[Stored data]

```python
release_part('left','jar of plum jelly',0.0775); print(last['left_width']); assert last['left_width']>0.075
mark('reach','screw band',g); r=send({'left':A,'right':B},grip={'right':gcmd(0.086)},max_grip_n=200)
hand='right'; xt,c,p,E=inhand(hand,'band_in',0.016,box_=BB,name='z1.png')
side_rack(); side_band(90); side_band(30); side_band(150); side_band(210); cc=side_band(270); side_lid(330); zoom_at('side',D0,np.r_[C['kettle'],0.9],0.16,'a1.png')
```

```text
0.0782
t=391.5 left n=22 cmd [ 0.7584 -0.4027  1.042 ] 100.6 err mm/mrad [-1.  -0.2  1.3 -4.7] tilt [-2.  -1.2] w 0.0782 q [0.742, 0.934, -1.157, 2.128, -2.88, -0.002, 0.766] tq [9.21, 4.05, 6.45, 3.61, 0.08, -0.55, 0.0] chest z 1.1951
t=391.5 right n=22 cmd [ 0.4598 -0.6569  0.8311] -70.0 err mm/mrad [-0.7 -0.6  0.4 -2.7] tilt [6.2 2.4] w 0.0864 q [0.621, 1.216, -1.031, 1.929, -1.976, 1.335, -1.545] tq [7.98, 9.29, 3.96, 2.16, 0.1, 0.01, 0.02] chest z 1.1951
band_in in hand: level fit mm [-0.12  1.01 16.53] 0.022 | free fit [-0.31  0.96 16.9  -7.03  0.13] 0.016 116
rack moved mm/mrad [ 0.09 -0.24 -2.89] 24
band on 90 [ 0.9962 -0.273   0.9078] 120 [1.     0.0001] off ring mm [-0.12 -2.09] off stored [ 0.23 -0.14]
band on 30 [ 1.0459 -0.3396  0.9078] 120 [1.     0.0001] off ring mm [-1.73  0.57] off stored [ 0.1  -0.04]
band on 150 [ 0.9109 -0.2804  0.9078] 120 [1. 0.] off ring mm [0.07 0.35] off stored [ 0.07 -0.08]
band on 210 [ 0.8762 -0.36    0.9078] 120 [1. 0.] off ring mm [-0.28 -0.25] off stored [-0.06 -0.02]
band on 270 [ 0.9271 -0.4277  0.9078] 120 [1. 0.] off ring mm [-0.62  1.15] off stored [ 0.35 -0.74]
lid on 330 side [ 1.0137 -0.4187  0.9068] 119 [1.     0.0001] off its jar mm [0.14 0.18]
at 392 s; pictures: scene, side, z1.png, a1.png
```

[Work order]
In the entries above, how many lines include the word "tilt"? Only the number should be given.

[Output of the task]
2